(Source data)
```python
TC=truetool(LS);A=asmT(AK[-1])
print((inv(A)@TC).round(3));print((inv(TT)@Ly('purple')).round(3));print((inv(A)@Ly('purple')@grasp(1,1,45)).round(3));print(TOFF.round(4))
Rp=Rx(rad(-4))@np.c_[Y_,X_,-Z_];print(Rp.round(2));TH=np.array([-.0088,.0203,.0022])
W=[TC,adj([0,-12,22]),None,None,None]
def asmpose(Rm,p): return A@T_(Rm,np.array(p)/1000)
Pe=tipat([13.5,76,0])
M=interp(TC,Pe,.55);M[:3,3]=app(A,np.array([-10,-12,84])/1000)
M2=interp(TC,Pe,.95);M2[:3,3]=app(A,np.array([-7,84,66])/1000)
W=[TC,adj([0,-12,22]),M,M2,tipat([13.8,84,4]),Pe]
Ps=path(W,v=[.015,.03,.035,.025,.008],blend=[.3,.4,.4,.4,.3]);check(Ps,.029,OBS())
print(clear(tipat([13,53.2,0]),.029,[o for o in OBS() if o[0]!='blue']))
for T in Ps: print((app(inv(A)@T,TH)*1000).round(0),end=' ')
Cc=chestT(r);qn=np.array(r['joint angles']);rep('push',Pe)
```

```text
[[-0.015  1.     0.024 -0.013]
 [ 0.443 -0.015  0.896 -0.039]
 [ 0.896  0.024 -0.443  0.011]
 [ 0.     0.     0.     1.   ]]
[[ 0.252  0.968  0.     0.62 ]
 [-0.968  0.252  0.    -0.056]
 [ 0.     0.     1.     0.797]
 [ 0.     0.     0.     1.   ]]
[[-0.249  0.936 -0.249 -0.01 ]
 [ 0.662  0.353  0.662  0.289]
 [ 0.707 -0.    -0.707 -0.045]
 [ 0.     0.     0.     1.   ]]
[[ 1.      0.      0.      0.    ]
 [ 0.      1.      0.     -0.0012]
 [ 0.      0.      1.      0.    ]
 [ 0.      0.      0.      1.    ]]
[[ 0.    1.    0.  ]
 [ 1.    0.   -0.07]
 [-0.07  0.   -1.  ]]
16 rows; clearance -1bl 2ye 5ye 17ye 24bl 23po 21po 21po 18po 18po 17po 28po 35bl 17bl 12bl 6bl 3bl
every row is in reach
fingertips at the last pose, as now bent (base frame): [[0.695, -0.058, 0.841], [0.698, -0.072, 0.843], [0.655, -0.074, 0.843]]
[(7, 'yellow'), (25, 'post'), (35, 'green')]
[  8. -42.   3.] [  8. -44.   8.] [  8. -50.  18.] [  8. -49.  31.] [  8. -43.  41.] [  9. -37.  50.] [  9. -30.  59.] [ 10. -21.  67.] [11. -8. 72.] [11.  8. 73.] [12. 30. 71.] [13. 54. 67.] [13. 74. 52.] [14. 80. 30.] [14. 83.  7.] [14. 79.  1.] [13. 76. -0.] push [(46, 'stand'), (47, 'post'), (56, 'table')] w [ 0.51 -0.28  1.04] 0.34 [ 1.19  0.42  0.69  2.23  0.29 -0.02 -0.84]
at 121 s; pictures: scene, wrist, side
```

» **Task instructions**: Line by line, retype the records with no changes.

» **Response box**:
```python
TC=truetool(LS);A=asmT(AK[-1])
print((inv(A)@TC).round(3));print((inv(TT)@Ly('purple')).round(3));print((inv(A)@Ly('purple')@grasp(1,1,45)).round(3));print(TOFF.round(4))
Rp=Rx(rad(-4))@np.c_[Y_,X_,-Z_];print(Rp.round(2));TH=np.array([-.0088,.0203,.0022])
W=[TC,adj([0,-12,22]),None,None,None]
def asmpose(Rm,p): return A@T_(Rm,np.array(p)/1000)
Pe=tipat([13.5,76,0])
M=interp(TC,Pe,.55);M[:3,3]=app(A,np.array([-10,-12,84])/1000)
M2=interp(TC,Pe,.95);M2[:3,3]=app(A,np.array([-7,84,66])/1000)
W=[TC,adj([0,-12,22]),M,M2,tipat([13.8,84,4]),Pe]
Ps=path(W,v=[.015,.03,.035,.025,.008],blend=[.3,.4,.4,.4,.3]);check(Ps,.029,OBS())
print(clear(tipat([13,53.2,0]),.029,[o for o in OBS() if o[0]!='blue']))
for T in Ps: print((app(inv(A)@T,TH)*1000).round(0),end=' ')
Cc=chestT(r);qn=np.array(r['joint angles']);rep('push',Pe)
```

```text
[[-0.015  1.     0.024 -0.013]
 [ 0.443 -0.015  0.896 -0.039]
 [ 0.896  0.024 -0.443  0.011]
 [ 0.     0.     0.     1.   ]]
[[ 0.252  0.968  0.     0.62 ]
 [-0.968  0.252  0.    -0.056]
 [ 0.     0.     1.     0.797]
 [ 0.     0.     0.     1.   ]]
[[-0.249  0.936 -0.249 -0.01 ]
 [ 0.662  0.353  0.662  0.289]
 [ 0.707 -0.    -0.707 -0.045]
 [ 0.     0.     0.     1.   ]]
[[ 1.      0.      0.      0.    ]
 [ 0.      1.      0.     -0.0012]
 [ 0.      0.      1.      0.    ]
 [ 0.      0.      0.      1.    ]]
[[ 0.    1.    0.  ]
 [ 1.    0.   -0.07]
 [-0.07  0.   -1.  ]]
16 rows; clearance -1bl 2ye 5ye 17ye 24bl 23po 21po 21po 18po 18po 17po 28po 35bl 17bl 12bl 6bl 3bl
every row is in reach
fingertips at the last pose, as now bent (base frame): [[0.695, -0.058, 0.841], [0.698, -0.072, 0.843], [0.655, -0.074, 0.843]]
[(7, 'yellow'), (25, 'post'), (35, 'green')]
[  8. -42.   3.] [  8. -44.   8.] [  8. -50.  18.] [  8. -49.  31.] [  8. -43.  41.] [  9. -37.  50.] [  9. -30.  59.] [ 10. -21.  67.] [11. -8. 72.] [11.  8. 73.] [12. 30. 71.] [13. 54. 67.] [13. 74. 52.] [14. 80. 30.] [14. 83.  7.] [14. 79.  1.] [13. 76. -0.] push [(46, 'stand'), (47, 'post'), (56, 'table')] w [ 0.51 -0.28  1.04] 0.34 [ 1.19  0.42  0.69  2.23  0.29 -0.02 -0.84]
at 121 s; pictures: scene, wrist, side
```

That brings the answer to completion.